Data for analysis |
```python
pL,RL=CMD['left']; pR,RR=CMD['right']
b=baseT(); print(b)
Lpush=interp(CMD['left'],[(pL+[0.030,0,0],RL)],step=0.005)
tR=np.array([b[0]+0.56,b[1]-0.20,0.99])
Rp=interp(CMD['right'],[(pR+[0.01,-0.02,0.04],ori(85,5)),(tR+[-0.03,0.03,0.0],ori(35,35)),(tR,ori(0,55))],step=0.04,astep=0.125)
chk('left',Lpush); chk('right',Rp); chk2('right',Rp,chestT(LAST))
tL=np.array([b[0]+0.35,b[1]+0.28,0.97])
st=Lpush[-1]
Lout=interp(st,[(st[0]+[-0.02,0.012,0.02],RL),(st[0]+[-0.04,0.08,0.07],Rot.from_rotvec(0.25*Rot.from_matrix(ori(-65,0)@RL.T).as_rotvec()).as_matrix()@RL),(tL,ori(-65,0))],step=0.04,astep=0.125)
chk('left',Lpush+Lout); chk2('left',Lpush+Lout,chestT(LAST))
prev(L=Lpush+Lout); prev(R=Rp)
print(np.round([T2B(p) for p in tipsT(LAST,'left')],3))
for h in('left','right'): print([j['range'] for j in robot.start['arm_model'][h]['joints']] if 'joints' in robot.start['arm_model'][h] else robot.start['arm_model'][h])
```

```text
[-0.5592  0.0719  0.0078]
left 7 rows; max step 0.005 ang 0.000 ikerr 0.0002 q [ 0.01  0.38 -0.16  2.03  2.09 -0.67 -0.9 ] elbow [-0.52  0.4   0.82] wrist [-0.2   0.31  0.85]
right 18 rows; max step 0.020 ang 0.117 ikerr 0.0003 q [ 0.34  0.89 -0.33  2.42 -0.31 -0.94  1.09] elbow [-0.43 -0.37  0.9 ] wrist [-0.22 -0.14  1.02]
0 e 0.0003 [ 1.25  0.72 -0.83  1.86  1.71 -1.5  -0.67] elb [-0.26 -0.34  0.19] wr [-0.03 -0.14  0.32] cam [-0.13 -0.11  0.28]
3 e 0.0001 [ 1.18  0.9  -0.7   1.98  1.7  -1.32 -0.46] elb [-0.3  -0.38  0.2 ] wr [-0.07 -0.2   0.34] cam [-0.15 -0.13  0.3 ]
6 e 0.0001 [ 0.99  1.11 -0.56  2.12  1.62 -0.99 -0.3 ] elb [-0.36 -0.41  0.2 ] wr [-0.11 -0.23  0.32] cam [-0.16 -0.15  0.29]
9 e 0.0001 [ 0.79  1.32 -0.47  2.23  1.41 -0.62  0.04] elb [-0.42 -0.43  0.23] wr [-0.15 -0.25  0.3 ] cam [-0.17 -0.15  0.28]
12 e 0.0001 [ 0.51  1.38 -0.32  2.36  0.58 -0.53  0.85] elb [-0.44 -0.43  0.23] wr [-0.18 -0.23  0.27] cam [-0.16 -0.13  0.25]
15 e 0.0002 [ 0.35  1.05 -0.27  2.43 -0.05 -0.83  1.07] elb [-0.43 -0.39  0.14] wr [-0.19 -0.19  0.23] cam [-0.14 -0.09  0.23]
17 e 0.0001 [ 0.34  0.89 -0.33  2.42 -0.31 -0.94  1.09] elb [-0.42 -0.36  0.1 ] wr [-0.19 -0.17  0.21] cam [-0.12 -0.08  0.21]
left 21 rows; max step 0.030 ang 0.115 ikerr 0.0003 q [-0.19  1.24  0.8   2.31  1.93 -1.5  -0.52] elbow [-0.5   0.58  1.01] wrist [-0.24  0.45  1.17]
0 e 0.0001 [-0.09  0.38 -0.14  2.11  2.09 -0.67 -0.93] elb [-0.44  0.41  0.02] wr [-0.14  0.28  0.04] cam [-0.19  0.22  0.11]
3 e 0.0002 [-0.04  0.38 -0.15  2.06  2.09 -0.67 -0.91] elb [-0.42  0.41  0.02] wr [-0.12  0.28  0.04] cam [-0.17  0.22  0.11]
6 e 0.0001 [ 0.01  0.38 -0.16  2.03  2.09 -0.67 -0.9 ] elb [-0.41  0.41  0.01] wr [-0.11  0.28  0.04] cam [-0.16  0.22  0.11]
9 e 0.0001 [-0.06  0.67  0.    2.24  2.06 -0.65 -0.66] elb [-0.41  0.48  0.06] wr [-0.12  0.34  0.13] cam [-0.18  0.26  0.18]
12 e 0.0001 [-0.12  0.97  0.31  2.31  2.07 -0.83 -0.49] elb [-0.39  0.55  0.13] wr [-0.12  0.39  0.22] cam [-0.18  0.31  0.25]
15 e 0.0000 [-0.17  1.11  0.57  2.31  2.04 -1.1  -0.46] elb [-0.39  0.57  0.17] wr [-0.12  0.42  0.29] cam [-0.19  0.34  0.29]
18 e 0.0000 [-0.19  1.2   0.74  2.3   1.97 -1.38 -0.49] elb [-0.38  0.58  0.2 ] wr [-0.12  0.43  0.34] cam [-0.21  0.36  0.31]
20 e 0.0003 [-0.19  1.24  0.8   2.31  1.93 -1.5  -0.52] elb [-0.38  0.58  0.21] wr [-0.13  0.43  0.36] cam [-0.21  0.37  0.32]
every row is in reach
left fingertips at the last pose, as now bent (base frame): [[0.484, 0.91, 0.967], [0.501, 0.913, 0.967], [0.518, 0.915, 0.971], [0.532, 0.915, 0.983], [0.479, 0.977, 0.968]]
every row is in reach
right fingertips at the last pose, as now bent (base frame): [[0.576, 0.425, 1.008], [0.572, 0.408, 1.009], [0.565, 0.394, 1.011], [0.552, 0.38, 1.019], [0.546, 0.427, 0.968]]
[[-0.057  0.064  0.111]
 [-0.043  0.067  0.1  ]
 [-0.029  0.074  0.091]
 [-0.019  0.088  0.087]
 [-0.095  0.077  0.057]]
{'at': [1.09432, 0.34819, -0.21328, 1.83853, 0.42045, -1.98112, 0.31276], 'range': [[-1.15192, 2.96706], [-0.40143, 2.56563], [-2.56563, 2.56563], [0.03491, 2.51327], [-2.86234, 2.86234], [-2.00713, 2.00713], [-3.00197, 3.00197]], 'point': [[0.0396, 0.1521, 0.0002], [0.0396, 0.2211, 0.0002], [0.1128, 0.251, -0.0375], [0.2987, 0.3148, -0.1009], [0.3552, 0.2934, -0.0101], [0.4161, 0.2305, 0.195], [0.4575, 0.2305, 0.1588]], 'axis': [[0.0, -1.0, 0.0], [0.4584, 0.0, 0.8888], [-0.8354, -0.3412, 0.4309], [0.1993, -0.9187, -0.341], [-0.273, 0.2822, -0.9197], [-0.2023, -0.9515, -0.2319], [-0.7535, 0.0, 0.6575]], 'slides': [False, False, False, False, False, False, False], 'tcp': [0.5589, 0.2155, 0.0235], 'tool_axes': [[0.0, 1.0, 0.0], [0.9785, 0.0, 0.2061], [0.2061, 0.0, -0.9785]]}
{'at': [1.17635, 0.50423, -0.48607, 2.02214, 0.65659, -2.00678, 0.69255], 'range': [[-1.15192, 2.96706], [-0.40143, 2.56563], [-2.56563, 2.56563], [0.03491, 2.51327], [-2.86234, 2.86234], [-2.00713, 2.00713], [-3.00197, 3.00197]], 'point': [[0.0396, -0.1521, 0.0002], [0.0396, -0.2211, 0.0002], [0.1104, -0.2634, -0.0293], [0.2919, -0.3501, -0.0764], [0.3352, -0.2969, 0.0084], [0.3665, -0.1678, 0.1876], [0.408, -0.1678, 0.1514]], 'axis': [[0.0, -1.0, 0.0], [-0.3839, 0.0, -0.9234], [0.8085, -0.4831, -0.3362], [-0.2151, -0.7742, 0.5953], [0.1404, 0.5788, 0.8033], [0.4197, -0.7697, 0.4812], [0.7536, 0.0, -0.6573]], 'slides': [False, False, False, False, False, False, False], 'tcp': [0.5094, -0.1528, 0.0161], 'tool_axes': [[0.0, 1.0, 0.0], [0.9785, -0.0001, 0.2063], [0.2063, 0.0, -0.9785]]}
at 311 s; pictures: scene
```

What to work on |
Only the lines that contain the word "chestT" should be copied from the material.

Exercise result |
chk('left',Lpush); chk('right',Rp); chk2('right',Rp,chestT(LAST))
chk('left',Lpush+Lout); chk2('left',Lpush+Lout,chestT(LAST))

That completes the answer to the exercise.